Notre politique dite d’asile n’est pas loin d’entretenir la même double face. D’un côté des Nigérians entassés, contre toute prudence, sans parler d’humanité, dans des bunkers antiatomiques et qui néanmoins finissent par péter les plombs. Comme sans doute n’importe qui d’autre, n’importe lequel d’entre nous, à leur place.
De l’autre, un ancien requérant, devenu célèbre, ayant atteint les sommets du pouvoir, mais en proie aujourd’hui au plus odieux des soupçons. Hashim Thaçi, donc, premier ministre du Kosovo, et censément impliqué comme d’autres anciens dirigeants de l’UCK dans un trafic d’organes prélevés sur des prisonniers serbes. Une affaire mis en lumière récemment par le Suisse Dick Marty, du Conseil de l’Europe.
C’est ainsi que remontent à la surface «les années suisses» de Thaçi. On s’aperçoit alors, comme le rappelle Le Temps, que sa demande d’asile déposée en 1995 est acceptée l’année suivante. A la suite de quoi, et contre les exigences légales de son nouveau statut, Thaçi multiplie les voyages clandestins au Kosovo, ainsi que les activités militantes au plus haut niveau, au sein de l’UCK, sur fond de rumeurs de trafic d’armes et d’héroïne.

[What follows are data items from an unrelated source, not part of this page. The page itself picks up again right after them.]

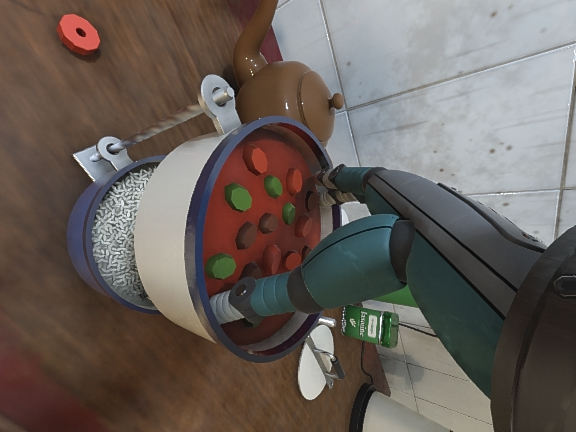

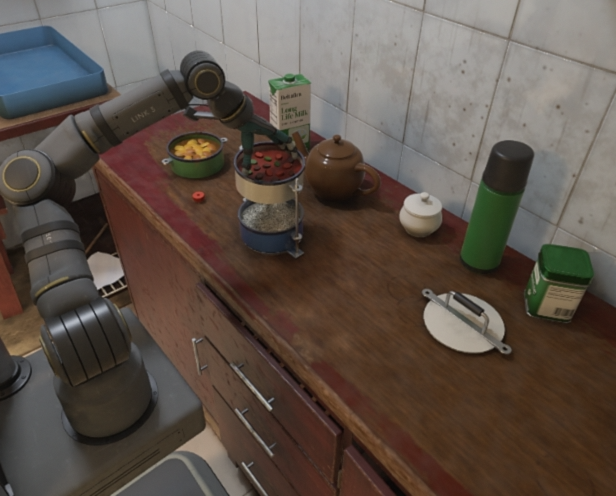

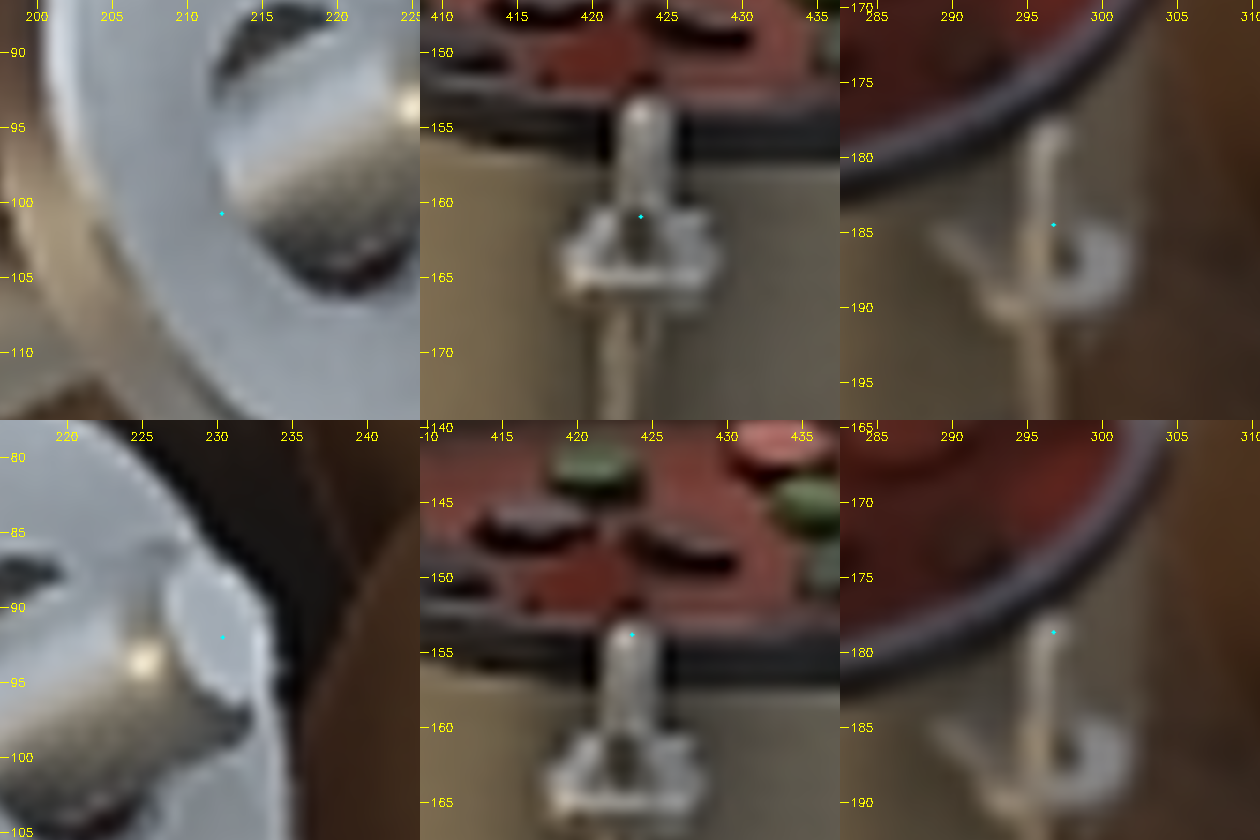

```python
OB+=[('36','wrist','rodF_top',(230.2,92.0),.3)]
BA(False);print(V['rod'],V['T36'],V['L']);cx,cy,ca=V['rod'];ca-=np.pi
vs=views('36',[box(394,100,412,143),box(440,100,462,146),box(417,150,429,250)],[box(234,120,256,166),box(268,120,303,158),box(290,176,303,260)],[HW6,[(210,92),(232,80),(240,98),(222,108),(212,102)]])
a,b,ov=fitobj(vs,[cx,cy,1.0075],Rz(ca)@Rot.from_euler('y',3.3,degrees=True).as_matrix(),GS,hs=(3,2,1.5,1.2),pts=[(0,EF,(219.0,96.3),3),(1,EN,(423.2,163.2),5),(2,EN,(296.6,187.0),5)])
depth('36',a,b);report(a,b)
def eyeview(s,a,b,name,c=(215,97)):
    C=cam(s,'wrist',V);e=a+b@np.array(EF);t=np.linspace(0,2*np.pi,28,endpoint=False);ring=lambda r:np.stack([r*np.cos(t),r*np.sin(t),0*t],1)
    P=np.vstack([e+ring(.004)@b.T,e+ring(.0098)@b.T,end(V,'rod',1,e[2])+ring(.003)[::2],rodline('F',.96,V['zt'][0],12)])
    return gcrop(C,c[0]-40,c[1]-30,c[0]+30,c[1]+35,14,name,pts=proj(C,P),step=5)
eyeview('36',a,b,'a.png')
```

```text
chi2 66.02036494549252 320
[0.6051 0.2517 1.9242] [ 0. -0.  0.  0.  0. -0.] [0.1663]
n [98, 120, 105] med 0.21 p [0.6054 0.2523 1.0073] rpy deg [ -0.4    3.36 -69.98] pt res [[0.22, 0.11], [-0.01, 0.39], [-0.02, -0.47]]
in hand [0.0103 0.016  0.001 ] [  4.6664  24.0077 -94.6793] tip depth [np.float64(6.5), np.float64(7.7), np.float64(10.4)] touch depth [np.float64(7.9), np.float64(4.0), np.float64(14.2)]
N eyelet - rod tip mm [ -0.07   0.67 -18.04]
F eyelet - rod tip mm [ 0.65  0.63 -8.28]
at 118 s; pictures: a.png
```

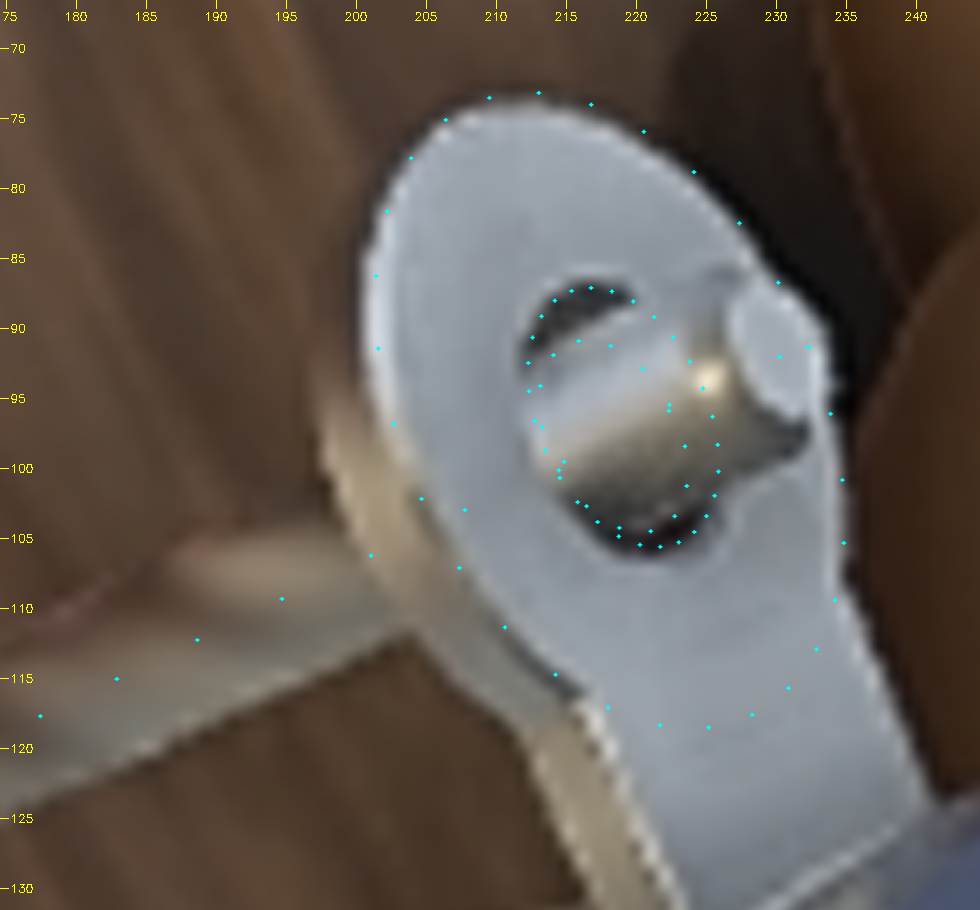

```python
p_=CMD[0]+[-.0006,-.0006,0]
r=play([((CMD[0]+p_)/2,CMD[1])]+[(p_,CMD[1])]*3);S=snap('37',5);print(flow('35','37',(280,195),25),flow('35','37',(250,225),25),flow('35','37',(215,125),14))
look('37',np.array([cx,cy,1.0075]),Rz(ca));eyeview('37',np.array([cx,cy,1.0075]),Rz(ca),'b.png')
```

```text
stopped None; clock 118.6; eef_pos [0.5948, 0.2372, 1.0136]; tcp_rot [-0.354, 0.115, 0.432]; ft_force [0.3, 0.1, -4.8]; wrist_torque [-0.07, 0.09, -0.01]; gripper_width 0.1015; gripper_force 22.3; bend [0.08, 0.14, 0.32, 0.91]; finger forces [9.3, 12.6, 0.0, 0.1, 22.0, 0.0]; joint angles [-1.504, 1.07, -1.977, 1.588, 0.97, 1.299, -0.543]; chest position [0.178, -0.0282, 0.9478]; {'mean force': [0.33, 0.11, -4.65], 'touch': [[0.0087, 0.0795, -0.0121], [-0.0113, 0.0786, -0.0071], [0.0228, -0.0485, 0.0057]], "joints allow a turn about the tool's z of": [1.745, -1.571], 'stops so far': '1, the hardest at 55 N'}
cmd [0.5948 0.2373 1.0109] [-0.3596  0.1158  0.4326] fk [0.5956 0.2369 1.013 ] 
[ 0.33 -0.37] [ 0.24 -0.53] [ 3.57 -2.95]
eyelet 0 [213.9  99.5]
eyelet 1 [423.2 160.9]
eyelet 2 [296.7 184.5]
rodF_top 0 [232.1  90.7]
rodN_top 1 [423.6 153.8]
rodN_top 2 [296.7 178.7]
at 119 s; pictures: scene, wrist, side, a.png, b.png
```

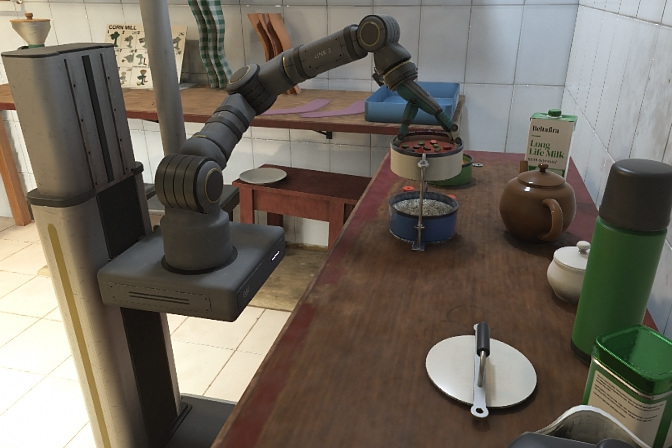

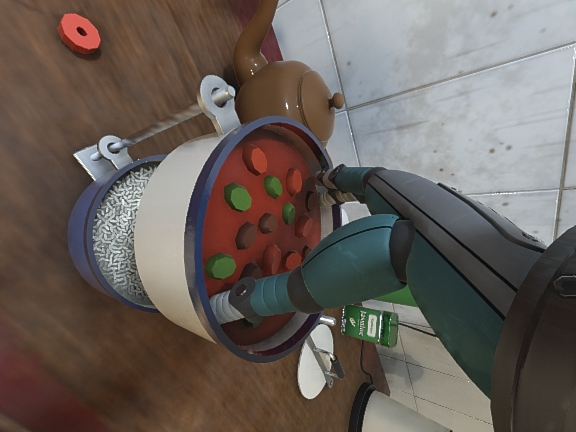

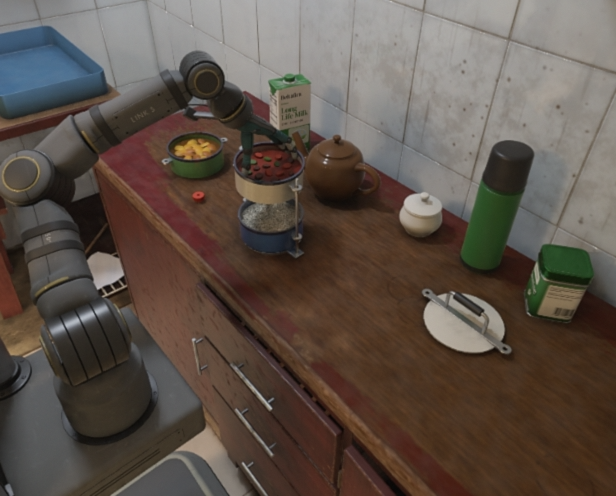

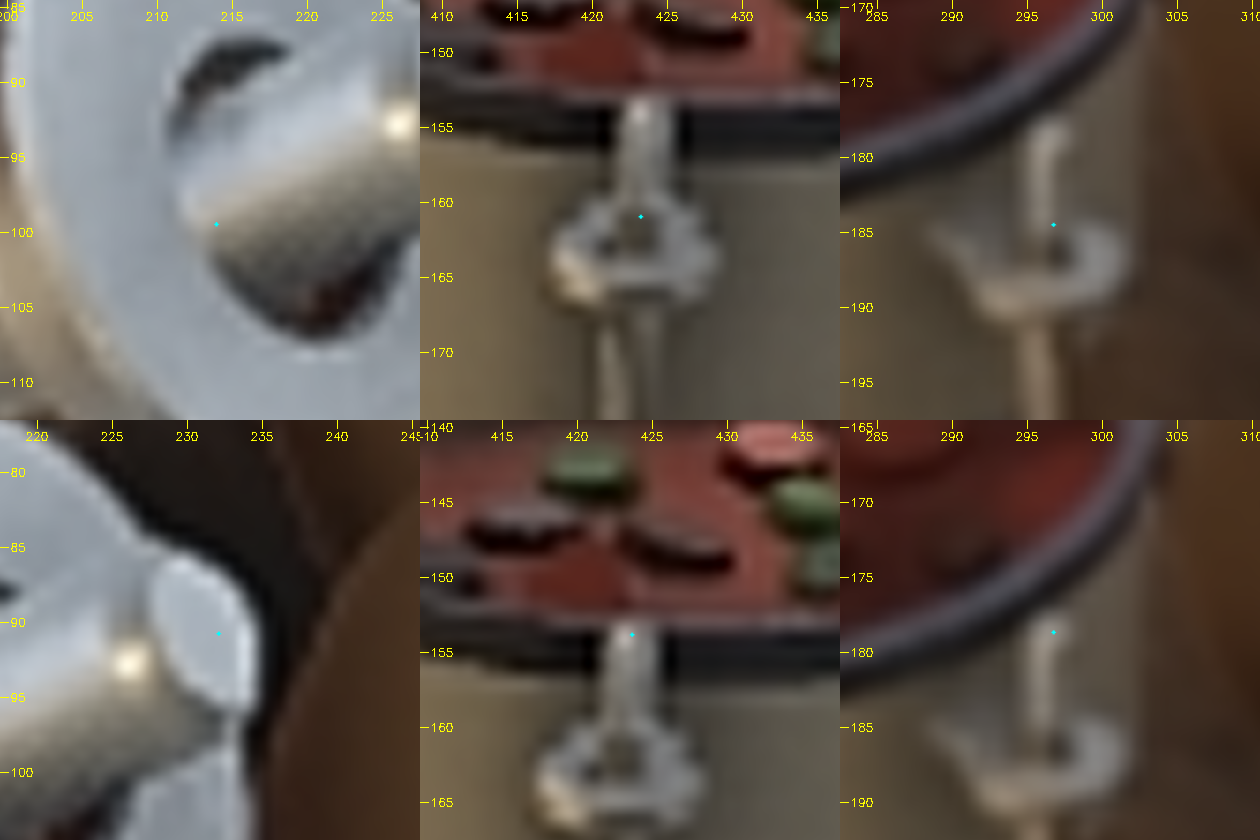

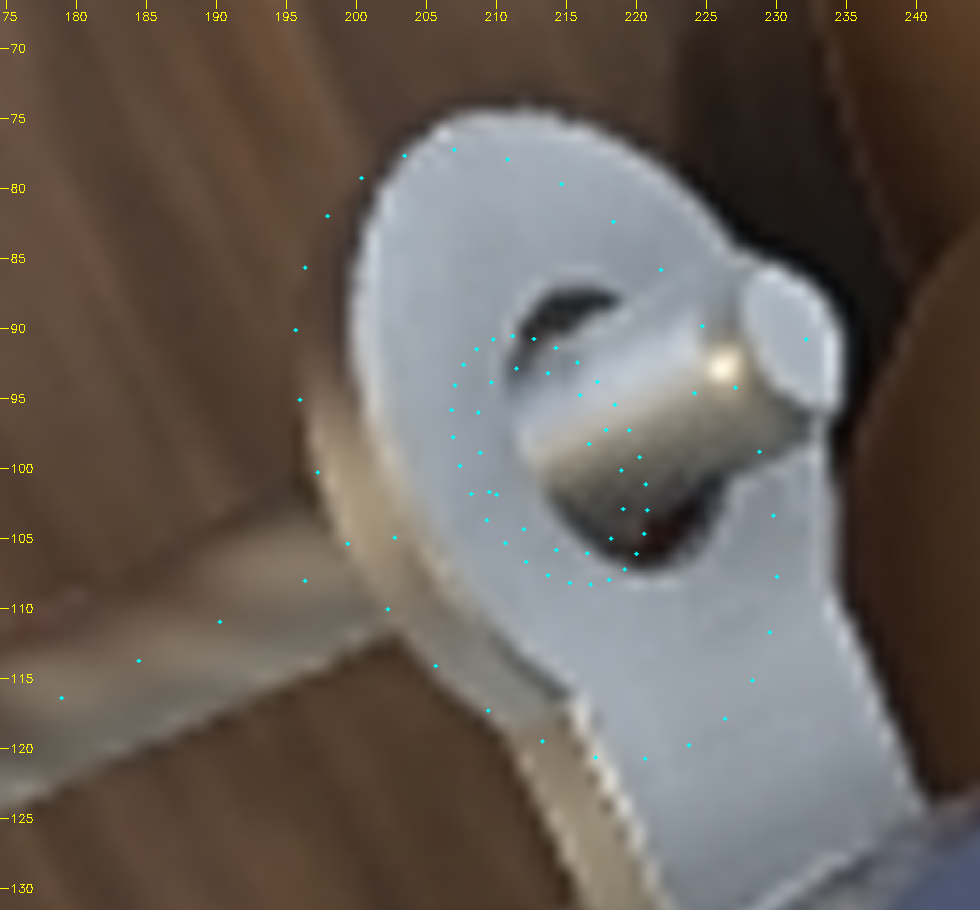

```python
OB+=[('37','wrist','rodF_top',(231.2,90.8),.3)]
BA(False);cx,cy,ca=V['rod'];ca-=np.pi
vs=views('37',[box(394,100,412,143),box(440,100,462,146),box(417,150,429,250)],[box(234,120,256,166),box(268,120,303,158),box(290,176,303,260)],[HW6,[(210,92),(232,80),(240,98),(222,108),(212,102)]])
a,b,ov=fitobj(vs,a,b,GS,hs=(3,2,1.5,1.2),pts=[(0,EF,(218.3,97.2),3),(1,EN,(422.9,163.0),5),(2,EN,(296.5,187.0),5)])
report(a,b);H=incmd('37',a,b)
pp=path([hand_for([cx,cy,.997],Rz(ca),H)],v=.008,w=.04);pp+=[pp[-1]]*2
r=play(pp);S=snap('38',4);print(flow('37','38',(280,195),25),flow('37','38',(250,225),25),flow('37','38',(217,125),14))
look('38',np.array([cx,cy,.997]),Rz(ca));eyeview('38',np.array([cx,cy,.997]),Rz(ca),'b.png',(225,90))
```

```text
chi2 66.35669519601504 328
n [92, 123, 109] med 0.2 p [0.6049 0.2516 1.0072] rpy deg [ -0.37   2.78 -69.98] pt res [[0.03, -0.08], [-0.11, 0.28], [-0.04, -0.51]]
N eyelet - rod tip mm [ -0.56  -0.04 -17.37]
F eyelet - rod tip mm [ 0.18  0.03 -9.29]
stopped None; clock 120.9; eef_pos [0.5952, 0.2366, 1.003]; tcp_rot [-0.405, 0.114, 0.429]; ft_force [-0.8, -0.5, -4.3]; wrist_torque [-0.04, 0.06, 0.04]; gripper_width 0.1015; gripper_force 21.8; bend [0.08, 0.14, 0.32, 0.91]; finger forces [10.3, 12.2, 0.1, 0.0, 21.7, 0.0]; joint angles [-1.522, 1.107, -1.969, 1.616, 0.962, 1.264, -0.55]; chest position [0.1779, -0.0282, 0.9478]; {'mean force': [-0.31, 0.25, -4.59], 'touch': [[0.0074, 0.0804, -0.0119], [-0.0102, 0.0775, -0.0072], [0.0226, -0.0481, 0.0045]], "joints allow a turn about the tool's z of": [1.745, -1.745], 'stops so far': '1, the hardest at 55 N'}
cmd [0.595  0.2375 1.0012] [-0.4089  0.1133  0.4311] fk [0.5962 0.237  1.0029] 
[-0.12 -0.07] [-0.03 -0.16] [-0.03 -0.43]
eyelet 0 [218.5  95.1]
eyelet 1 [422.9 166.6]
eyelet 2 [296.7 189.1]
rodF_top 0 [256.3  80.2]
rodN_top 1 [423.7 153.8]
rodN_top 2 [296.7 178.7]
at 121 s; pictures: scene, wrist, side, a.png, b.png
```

Cet octroi rapide de l’asile à celui qu’aujourd’hui, le député UDC Yves Nidegger, toujours aussi élégant, appelle «un Mengele local», contraste fâcheusement avec ces milliers de requêtes rejetées chaque année en raison de leurs motivations purement économiques. Comme si ce n’était pas là la meilleure, la plus normale, la plus juste, la plus humaine des motivations.
Le cas Thaçi pourrait ainsi faire regretter qu’à l’heure de la mondialisation évidente, on sanctionne le simple et pacifique désir de vivre et travailler dans un nouvel environnement sûr, et qu’on favorise au contraire les risques pris par des individus certes hors norme mais mus par des aspirations violentes et partisanes.
Thaçi et un certain nombre de dirigeants de l’ UCK et du Kosovo nouveau, ne sont pas les seuls à avoir bénéficier de la maternelle protection confédérale. On retrouve sous le même parapluie, dans les mêmes années, les islamistes algériens, accueillis à bras ouverts pour leur seul statut d’opposants au régime militaire d’Alger. Après les courbettes humanitaires devant un nationalisme sanglant, voire mafieux, bienvenu dans un asile de fous…de Dieu.
Pendant ce temps, aujourd’hui et pas si loin, les chrétiens d’Irak fuient en masse vers le Kurdistan, chassés de Bagdad par des pluies d’attentats, de menaces de morts et de pressions quotidiennes. Ceux qui parviennent à aller plus loin ne peuvent guère compter que sur la générosité de trois pays: les Etats-Unis, l’Australie et le Canada.
L’occasion pourrait être belle face à cette communauté de redonner un sens pas trop bancal ni biaisé à notre notion d’asile. Ajoutons-y les Coptes d’Egypte qui comptent leurs morts tombés à la Saint-Sylvestre sous la mitraille et la haine de l’intégrisme musulman.
Mais rien à attendre évidemment d’un Conseil fédéral sans âme et sans honneur, qui en est à vouloir pourchasser les enfants des sans-papiers dans les écoles. Pas sûr pourtant que les défenseurs habituels et à juste titre de ce droit d’asile, et de ceux qui le réclament, se montrent sur ce coup-là plus motivés.
Les milieux de gauche semblent en effet craindre d’avantage les pétoires rouillées de nos citoyens-soldats que les bombes d’Al-Qaida. Et rêver, en matière de summum humanitaire, plutôt à un petit navire fendant le flot, cap mis sur Gaza, aux ordres du Hamas. Les conseillers nationaux Zisyadis et Sommaruga, ainsi que le chanteur Michel Bühler, piaffent déjà d’embarquer. Vogue, dira-t-on cette fois, la nef des fous.